Carta escrita em 2090

Carta escrita em 2090

Vivemos um período tão grave de ameaças ambientais que se faz necessário lançar mão de apelos emocionais, como feito na década de 70. No passado, era a Carta do Cacique Seatle dirigida ao governo dos Estados Unidos, que tentava comprar as suas terras. Na verdade, aquele cacique nunca escreveu nenhuma carta; foi um poeta contemporâneo quem a escreveu. Seja como for, gerações foram embaladas pela pureza da sua mensagem. Atualmente criou-se uma outra “carta-alerta” supostamente vindo do ano de 2090. De autor desconhecido, essa mensagem sofreu algumas modificações e você lerá uma versão. Trata-se de um texto incisivo, duro e que merece uma apreciação cuidadosa.

Escrevo esta carta com uma profunda amargura e arrependimento. Estou sobrevivendo em condições precárias, em um mundo caótico, dominado pela fome, miséria, crime e desespero. Hoje sou uma das pessoas mais idosas da minha comunidade, e tenho apenas 55 anos, mas a minha aparência é de alguém de 90 anos.
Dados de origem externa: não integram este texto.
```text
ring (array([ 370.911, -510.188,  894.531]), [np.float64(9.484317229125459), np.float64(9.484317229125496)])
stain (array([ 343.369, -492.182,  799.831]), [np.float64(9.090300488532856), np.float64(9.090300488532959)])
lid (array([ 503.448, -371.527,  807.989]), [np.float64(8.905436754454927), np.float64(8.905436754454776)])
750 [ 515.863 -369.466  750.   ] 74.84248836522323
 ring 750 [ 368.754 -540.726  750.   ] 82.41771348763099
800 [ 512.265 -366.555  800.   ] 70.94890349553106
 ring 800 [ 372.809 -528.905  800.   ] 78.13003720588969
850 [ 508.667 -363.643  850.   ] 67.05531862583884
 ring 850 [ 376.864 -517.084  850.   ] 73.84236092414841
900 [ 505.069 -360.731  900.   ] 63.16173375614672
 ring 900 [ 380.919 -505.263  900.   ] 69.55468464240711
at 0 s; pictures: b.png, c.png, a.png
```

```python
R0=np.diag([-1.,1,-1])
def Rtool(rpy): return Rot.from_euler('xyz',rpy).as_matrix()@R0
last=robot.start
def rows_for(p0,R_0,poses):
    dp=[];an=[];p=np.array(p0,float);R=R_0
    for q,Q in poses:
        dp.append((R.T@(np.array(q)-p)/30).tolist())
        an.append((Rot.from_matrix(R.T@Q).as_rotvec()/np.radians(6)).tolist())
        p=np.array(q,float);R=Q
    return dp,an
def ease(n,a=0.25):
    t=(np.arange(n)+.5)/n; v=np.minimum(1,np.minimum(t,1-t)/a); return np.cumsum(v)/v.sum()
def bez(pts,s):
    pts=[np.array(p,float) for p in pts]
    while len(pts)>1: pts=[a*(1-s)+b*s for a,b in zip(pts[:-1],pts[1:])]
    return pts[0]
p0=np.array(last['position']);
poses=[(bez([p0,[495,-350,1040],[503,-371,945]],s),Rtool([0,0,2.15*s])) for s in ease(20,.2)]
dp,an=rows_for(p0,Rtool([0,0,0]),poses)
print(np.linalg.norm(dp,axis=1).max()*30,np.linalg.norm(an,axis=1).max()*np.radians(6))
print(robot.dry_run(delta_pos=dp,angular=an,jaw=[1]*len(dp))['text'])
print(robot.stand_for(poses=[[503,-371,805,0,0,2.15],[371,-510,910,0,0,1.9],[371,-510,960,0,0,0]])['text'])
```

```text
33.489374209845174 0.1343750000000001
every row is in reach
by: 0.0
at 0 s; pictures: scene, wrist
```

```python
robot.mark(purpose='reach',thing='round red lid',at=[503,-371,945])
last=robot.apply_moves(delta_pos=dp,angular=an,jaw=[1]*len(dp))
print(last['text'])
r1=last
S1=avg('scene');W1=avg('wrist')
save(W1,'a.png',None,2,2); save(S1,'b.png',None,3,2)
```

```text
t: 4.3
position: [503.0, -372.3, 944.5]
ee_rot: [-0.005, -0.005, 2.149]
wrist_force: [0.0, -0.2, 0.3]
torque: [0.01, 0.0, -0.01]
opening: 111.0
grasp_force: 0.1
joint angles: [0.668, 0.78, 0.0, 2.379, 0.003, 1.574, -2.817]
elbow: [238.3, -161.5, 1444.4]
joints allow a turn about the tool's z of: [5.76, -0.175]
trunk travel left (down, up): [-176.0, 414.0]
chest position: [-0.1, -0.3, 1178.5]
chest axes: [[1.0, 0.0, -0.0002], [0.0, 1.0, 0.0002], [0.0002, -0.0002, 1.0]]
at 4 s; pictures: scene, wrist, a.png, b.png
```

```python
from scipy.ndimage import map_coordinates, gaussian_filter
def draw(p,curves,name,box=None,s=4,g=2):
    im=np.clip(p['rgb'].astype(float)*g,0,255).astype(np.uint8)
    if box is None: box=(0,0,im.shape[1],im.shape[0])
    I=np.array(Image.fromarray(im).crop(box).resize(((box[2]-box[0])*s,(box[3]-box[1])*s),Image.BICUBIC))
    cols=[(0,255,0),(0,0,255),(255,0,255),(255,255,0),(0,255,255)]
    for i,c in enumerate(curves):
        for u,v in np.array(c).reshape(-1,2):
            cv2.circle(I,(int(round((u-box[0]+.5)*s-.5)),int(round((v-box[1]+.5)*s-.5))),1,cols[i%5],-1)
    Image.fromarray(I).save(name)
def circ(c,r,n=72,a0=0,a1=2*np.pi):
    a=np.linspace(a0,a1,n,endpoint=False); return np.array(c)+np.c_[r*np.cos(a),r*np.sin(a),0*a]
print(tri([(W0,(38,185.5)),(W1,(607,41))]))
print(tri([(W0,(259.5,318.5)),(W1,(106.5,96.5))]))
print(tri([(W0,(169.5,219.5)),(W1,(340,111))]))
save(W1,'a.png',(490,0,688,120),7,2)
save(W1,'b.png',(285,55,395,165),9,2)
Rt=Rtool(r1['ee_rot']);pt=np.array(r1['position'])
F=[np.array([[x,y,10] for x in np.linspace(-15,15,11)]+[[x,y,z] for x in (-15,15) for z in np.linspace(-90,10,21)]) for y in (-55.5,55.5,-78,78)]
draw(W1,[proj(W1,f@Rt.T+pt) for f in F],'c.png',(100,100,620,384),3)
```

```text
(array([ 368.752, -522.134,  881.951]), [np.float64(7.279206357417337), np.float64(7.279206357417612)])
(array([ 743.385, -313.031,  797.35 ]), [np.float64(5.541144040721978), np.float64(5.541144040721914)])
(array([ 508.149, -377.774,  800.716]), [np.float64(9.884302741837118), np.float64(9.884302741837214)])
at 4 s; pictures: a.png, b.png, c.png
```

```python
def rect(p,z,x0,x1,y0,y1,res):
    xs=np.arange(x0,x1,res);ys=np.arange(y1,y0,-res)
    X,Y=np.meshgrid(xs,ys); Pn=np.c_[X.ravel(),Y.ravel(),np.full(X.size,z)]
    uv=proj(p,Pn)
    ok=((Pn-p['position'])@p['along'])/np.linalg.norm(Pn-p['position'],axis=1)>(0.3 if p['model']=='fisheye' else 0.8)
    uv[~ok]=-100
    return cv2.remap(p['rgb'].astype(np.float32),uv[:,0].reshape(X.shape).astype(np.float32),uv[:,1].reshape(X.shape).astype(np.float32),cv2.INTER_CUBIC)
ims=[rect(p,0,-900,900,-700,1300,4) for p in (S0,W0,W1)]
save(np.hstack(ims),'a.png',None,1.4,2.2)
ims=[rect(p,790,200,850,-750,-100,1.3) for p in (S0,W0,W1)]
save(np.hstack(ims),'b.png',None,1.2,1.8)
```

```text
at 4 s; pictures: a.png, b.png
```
A média de idade é de apenas 35 anos.

Respiramos um ar envenenado e o nosso alimento é 90% sintético. Muitas crianças jamais viram uma fruta. Recordo quando tinha 10 anos. Tudo era muito diferente. Havia muitas florestas, rios e vales verdejantes. As casas tinham bonitos jardins e eu podia desfrutar de um longo banho de chuveiro. Agora usamos toalhas embebidas em azeite mineral para limpar a pele.

Antes, as mulheres mostravam as suas formosas cabeleiras. Agora, raspamos a cabeça para mantê-la limpa sem água.

Antes meu pai lavava o carro com a água que saía de uma mangueira. Hoje as crianças não acreditam que utilizávamos a água dessa forma. Duvidam quando dizemos que algumas pessoas varriam calçadas e davam descargas em vasos sanitários com água potável. As piscinas são uma mentira, para elas.

Recordo que os ambientalistas diziam para CUIDAR DA ÁGUA, só que ninguém lhe dava atenção. Eram chamados de ecochatos, impediam o “progresso”. Agora, todos os rios, barragens, lagoas e lençóis subterrâneos estão irreversivelmente contaminados ou esgotados.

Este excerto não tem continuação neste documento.